I was wondering if you could be my daddy. Or tell me where to fnd him, or maybe just exchange words as to why I never met him. I was wondering if you could be my first love, and if a boy did anything less than love me, you would hurt them more than they could have hurt me so.

Now I was just wondering which one of you two share the same genes with me, because the other just learned to run away. Mama's gone so i grew up with unanswered questions. She left me and i lack knowledge of her. Then daddy left me, trying to save me from the dark place mama left me in. Two worlds apart, but car accidents was what stopped their derooted hearts. The ones that did beat for me at a point in time, the hearts i never shared unconditional love for. Yet still, the fault we find in time, finds within us the burden that it has to carry for us.
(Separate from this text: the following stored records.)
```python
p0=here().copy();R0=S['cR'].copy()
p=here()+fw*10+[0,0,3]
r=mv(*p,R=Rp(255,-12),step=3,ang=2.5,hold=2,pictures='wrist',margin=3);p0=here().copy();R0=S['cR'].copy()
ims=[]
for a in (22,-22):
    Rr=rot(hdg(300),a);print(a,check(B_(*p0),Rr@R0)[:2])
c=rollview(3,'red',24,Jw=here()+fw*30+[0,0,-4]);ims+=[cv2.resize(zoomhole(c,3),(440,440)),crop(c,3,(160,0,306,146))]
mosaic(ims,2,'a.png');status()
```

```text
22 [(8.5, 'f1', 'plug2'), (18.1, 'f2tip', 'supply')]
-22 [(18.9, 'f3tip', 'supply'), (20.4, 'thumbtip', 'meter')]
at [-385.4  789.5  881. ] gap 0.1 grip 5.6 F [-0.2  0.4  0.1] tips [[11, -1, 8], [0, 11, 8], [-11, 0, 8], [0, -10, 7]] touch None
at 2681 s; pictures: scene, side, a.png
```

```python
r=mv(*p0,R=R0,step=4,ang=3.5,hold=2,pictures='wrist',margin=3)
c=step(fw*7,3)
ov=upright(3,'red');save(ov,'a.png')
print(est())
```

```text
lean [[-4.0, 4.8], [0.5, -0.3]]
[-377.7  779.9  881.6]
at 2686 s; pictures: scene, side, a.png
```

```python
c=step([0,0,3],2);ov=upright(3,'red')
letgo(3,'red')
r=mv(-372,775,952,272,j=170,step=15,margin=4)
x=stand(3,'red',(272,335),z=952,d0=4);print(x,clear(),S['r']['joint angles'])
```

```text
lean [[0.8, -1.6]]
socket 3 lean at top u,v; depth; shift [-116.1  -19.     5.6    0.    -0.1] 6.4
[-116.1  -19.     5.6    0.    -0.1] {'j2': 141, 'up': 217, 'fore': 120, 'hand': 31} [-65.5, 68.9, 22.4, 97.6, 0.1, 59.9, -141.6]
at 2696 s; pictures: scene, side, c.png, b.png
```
I always wondered how little me was to grow into a true woman one day. You weren't there for me to even look up to, instead i had to look past someone like you. And how was i supposed to love a man when you weren't there to show me any better. How could you even teach me something that you yourself never knew. There's a way words should reach men, and there's a way to hold them. And there's a fire in me that was always supposed to fuel them. And i blame you sometimes for the struggles I go through because i never even knew you.

And i grew my strengths on my own, and still to this day battle suppressed childhood pains that remain misunderstood. Am i like my mother or did i inherit daddy's traits. Something i'll never know.
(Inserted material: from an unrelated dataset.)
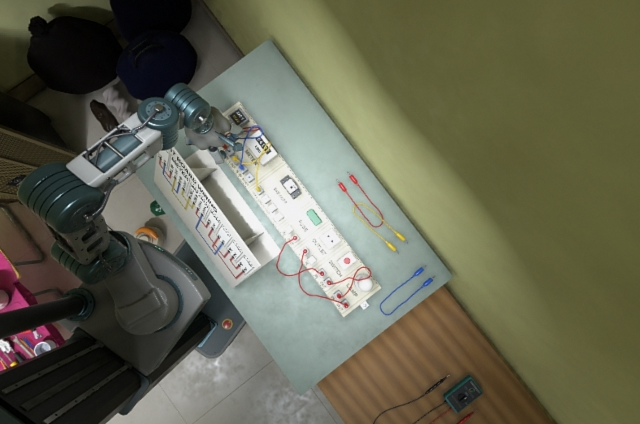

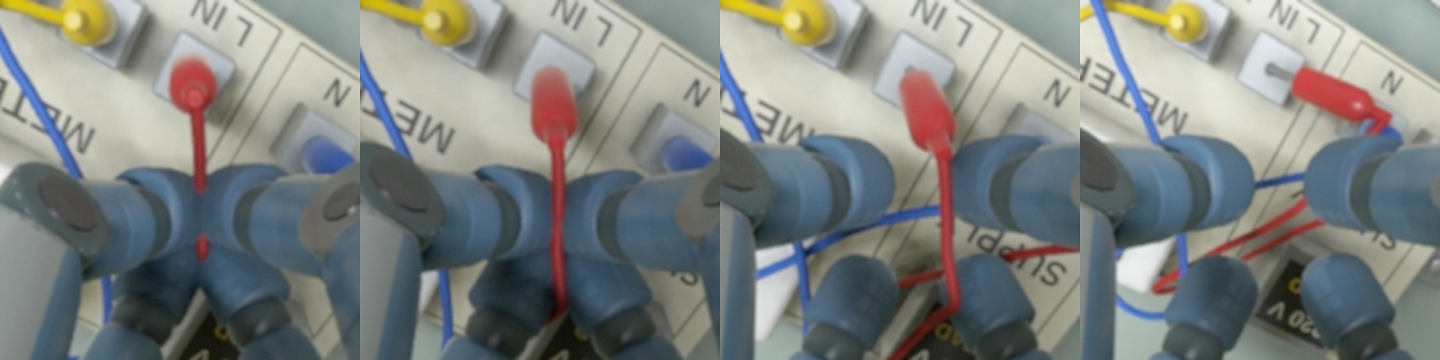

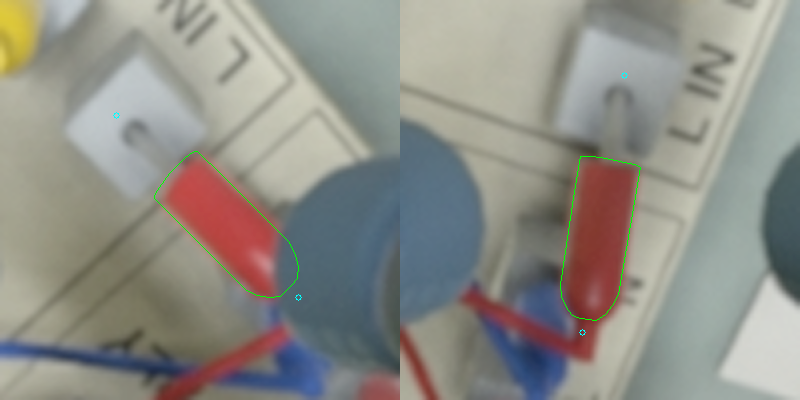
Two days now I told granny I am dying of thirst. She laughs as she hands me a bottle of Carib to drink. As if i had no sense at that young age to differentiate between beer and water. Begging for a morsel of food just to stay alive sometimes. Hoping that old man who looks at you with beastiality under his smile doesn't give me more than just a meal.

Growing pains was the sex and alcohol you call home. But is it even really home. I thought home was where the heart lies, but the faces i recall resembled where the heartless reside. Every crevice in my dust ridden heels conjured up a mile long story to tell of those dirt filled tracks i frequented. These feet of mine walked everywhere with no need for shoes, and it was all i knew. Thinking presents came early because I don't recall birthdays, I just got some new dumpster clothes and remained the happiest child alive. I didn't know any better. Yet I never wanted anything more.

And he once called me a Lotus Flower. Far from an alcoholic or a prostitute, I remained in my purest form. Grandma loved sex and died from an overdose of too many men inside of her they say. Mama was her sweet 16 money maker, until I became that flower that bloomed inside her. They called her Doll, and I know she always wore those ruby red lipsticks just like me. And i wonder too, what price daddy paid for mama that night. She was young and untouched just like the rest of his seeds he planted in every lost soul. At least so i have been told. Had he no sense of what loyalty was?

And then i sit and think. Well what good would i have even learned from mama and daddy. What good did they leave me. Not even love settled. I was just another unexpected pleasure chest affair. Or did mama and daddy departure from this world allow for the pickaxe to pry a foundation where black diamonds never pullulate? Because i was just a walking beautitude, and no one really knew.

And then emptiness creeped inside sometimes, because I never had anything but childhood voids to fill it with. The kind no child should have to live through. Yet i was never empty fully, because something greater lived inside of me. Happiness always clothed me. And i taught myself everything i learned about loving a man, stealing hearts with daddy's big bright smile i had. My flesh was still tender, but that's where those memories lay.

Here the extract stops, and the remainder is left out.